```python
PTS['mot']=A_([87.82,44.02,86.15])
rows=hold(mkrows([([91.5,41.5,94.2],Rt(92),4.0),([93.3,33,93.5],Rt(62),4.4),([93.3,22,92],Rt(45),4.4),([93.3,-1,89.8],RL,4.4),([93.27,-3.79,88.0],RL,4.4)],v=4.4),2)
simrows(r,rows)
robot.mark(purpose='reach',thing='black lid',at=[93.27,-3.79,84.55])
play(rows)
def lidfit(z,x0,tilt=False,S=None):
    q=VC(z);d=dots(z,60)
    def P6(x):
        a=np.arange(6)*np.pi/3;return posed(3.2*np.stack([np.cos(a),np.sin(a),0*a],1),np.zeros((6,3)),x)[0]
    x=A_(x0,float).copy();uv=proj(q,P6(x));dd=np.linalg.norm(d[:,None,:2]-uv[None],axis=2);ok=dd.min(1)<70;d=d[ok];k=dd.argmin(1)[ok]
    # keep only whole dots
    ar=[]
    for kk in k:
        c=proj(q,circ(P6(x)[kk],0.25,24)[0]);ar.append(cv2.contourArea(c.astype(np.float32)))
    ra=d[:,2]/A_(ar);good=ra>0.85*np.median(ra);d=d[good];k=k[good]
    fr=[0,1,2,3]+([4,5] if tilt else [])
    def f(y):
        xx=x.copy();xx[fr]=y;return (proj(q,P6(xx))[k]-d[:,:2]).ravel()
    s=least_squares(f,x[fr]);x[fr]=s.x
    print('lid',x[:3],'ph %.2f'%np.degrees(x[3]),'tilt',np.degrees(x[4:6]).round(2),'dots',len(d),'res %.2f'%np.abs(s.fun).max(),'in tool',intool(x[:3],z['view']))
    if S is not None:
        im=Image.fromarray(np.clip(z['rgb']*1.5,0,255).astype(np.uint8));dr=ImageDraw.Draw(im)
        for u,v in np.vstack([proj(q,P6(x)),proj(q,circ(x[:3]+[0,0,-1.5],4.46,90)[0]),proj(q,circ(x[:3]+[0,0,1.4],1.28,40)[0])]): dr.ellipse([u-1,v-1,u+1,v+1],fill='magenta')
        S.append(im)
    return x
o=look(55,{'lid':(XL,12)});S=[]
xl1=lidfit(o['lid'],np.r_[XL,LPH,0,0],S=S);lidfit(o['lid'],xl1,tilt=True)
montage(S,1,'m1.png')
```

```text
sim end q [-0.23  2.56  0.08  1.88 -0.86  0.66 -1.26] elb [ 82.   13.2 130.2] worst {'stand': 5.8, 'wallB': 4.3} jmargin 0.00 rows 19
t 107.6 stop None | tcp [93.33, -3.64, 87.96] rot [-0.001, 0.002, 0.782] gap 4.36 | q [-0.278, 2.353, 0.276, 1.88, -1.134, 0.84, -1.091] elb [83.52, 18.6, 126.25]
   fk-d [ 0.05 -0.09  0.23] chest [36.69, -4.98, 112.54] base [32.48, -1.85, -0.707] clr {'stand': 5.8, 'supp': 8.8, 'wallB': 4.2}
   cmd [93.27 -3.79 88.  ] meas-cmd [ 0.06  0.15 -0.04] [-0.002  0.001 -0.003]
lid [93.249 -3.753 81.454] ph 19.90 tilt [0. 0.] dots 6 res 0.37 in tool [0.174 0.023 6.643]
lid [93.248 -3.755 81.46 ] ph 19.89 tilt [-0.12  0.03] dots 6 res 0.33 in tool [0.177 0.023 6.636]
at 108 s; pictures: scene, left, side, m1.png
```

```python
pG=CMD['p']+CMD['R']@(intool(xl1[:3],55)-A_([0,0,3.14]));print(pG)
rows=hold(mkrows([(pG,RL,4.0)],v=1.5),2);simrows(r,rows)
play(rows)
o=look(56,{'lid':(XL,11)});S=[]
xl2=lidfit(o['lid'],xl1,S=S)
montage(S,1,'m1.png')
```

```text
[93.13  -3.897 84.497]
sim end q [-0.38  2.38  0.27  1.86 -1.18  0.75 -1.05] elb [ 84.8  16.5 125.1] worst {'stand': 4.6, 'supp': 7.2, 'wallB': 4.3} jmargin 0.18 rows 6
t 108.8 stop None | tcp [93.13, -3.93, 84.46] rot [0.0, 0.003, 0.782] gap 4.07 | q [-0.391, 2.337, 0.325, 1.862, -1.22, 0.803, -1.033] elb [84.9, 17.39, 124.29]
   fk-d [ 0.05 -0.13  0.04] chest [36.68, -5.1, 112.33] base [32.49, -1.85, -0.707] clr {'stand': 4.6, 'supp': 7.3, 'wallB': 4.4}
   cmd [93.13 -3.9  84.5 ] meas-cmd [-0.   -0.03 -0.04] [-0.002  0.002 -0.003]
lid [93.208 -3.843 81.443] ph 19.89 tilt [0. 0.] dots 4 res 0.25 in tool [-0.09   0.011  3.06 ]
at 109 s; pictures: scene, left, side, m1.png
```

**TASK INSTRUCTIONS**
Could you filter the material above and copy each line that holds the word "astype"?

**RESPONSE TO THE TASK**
        c=proj(q,circ(P6(x)[kk],0.25,24)[0]);ar.append(cv2.contourArea(c.astype(np.float32)))
        im=Image.fromarray(np.clip(z['rgb']*1.5,0,255).astype(np.uint8));dr=ImageDraw.Draw(im)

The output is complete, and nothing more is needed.